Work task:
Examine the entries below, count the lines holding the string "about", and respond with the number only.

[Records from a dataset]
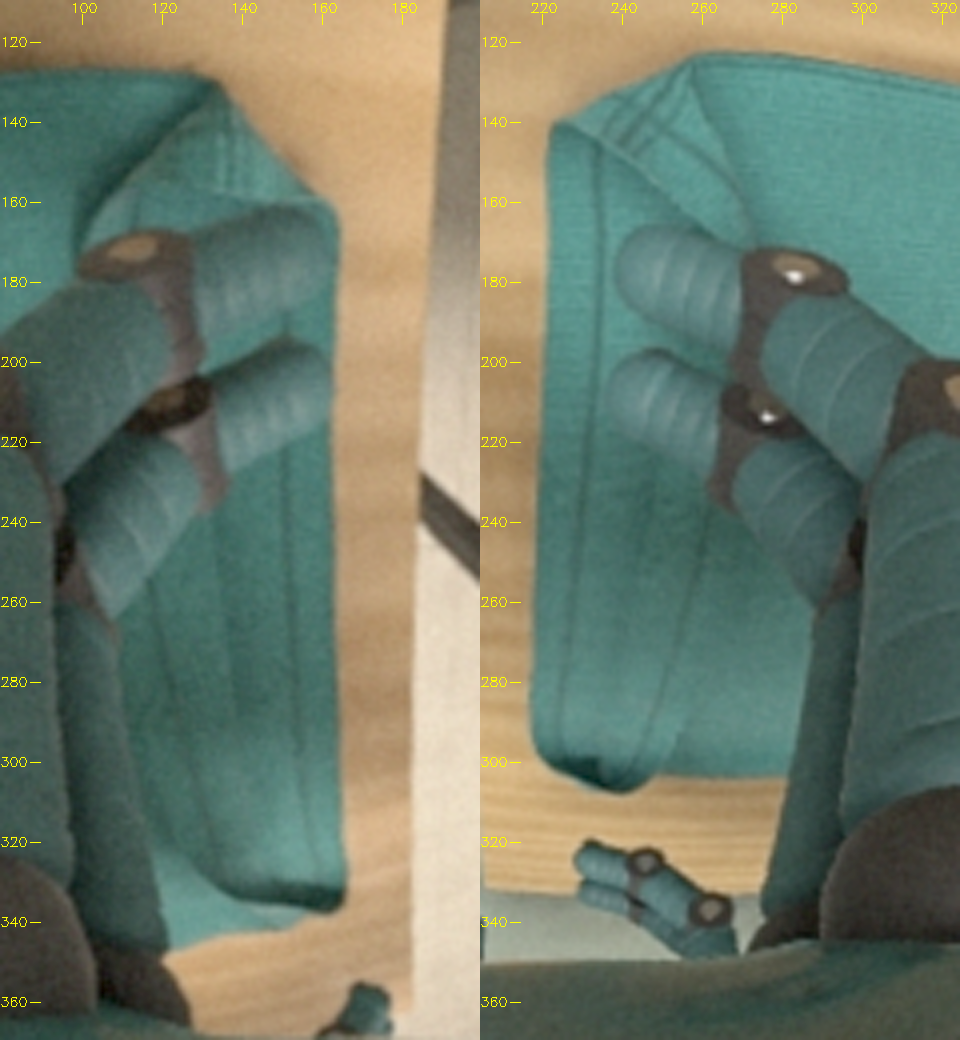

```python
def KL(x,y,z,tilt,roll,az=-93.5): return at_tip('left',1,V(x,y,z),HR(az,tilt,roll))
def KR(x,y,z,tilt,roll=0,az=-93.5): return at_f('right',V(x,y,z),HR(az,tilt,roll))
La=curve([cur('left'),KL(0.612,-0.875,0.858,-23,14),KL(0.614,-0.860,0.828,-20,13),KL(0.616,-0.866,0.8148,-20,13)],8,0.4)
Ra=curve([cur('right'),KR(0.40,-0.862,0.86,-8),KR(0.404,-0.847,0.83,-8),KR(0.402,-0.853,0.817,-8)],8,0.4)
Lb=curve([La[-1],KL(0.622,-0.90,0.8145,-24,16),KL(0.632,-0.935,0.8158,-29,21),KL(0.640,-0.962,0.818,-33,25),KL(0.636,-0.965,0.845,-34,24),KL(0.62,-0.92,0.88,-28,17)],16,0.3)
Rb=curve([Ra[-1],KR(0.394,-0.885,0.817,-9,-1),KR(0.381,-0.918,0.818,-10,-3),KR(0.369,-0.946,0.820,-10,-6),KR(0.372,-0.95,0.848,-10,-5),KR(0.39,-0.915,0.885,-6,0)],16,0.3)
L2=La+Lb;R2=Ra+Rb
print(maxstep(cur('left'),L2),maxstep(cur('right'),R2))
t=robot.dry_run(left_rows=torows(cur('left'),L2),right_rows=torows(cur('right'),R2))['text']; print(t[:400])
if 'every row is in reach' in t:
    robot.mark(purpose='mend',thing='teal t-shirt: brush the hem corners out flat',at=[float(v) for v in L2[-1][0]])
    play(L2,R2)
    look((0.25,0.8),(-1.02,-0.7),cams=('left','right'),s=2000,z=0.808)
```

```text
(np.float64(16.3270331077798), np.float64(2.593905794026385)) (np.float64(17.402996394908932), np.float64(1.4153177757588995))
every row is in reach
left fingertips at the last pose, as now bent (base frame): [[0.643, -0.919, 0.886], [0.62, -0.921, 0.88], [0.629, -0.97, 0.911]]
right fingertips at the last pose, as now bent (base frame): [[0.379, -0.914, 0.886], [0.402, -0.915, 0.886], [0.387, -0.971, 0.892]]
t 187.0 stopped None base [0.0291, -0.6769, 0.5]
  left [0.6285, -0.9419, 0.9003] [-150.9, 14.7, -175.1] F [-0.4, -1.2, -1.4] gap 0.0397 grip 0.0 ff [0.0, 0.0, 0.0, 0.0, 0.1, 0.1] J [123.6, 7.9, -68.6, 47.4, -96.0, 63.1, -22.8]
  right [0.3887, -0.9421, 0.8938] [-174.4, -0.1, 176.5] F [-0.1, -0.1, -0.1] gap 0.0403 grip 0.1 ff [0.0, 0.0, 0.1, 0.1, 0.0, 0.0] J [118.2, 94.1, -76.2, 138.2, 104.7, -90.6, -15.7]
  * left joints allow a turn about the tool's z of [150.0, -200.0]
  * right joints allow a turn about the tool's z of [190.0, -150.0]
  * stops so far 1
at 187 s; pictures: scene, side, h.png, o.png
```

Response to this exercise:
2